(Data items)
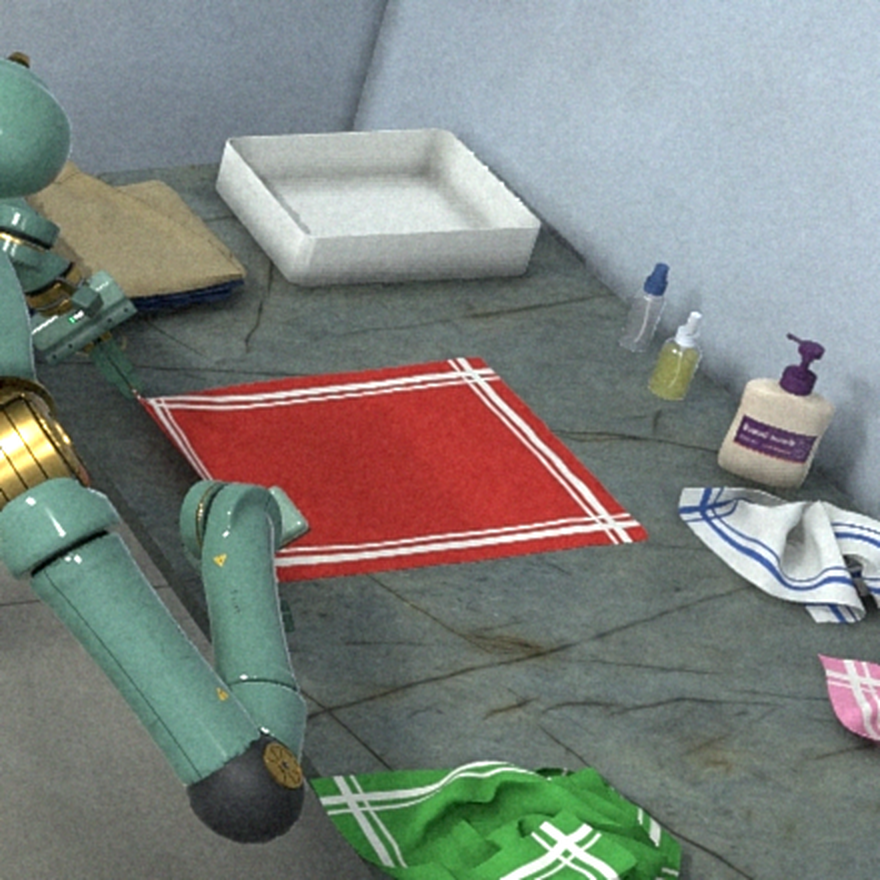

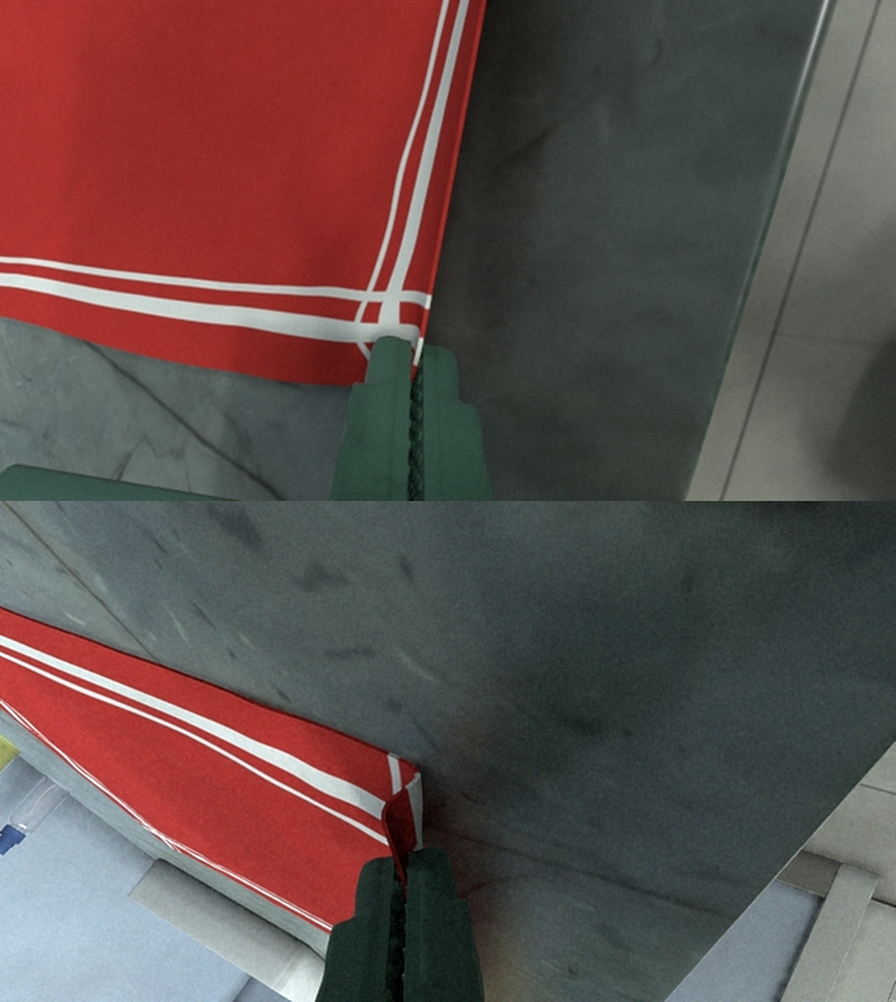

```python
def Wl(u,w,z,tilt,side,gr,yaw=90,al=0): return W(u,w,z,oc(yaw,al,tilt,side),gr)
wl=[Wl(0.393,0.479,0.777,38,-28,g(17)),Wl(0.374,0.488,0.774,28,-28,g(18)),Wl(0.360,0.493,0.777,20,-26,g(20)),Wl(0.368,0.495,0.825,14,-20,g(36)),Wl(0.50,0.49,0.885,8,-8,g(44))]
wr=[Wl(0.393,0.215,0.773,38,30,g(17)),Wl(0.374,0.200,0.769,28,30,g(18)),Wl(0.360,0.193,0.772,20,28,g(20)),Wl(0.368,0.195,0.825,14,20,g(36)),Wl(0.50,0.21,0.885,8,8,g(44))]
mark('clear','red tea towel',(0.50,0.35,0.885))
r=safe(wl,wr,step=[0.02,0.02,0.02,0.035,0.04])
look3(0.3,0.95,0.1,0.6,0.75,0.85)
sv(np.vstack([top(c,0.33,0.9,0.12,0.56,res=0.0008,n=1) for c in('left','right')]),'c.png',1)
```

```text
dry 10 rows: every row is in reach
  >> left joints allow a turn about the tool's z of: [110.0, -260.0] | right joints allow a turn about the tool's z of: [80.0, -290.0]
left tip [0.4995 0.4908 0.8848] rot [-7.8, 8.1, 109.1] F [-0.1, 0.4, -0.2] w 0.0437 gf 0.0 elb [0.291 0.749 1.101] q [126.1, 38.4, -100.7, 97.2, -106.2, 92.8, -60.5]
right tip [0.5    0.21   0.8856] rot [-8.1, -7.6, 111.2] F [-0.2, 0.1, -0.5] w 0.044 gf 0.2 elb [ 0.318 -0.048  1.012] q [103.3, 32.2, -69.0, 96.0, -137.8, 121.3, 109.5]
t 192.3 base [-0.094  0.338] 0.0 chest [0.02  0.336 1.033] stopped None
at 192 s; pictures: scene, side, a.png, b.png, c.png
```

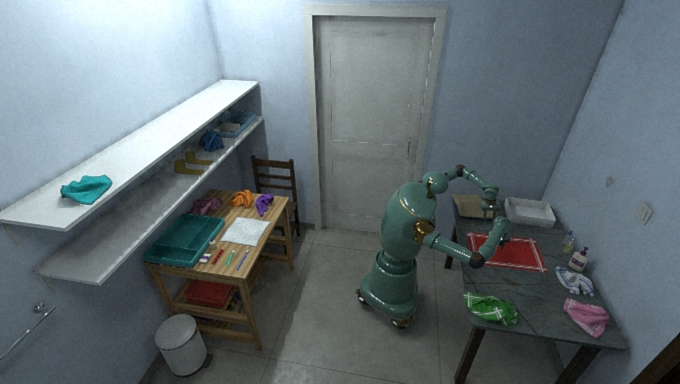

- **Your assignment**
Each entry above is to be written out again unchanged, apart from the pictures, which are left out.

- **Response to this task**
```python
def Wl(u,w,z,tilt,side,gr,yaw=90,al=0): return W(u,w,z,oc(yaw,al,tilt,side),gr)
wl=[Wl(0.393,0.479,0.777,38,-28,g(17)),Wl(0.374,0.488,0.774,28,-28,g(18)),Wl(0.360,0.493,0.777,20,-26,g(20)),Wl(0.368,0.495,0.825,14,-20,g(36)),Wl(0.50,0.49,0.885,8,-8,g(44))]
wr=[Wl(0.393,0.215,0.773,38,30,g(17)),Wl(0.374,0.200,0.769,28,30,g(18)),Wl(0.360,0.193,0.772,20,28,g(20)),Wl(0.368,0.195,0.825,14,20,g(36)),Wl(0.50,0.21,0.885,8,8,g(44))]
mark('clear','red tea towel',(0.50,0.35,0.885))
r=safe(wl,wr,step=[0.02,0.02,0.02,0.035,0.04])
look3(0.3,0.95,0.1,0.6,0.75,0.85)
sv(np.vstack([top(c,0.33,0.9,0.12,0.56,res=0.0008,n=1) for c in('left','right')]),'c.png',1)
```

```text
dry 10 rows: every row is in reach
  >> left joints allow a turn about the tool's z of: [110.0, -260.0] | right joints allow a turn about the tool's z of: [80.0, -290.0]
left tip [0.4995 0.4908 0.8848] rot [-7.8, 8.1, 109.1] F [-0.1, 0.4, -0.2] w 0.0437 gf 0.0 elb [0.291 0.749 1.101] q [126.1, 38.4, -100.7, 97.2, -106.2, 92.8, -60.5]
right tip [0.5    0.21   0.8856] rot [-8.1, -7.6, 111.2] F [-0.2, 0.1, -0.5] w 0.044 gf 0.2 elb [ 0.318 -0.048  1.012] q [103.3, 32.2, -69.0, 96.0, -137.8, 121.3, 109.5]
t 192.3 base [-0.094  0.338] 0.0 chest [0.02  0.336 1.033] stopped None
at 192 s; pictures: scene, side, a.png, b.png, c.png
```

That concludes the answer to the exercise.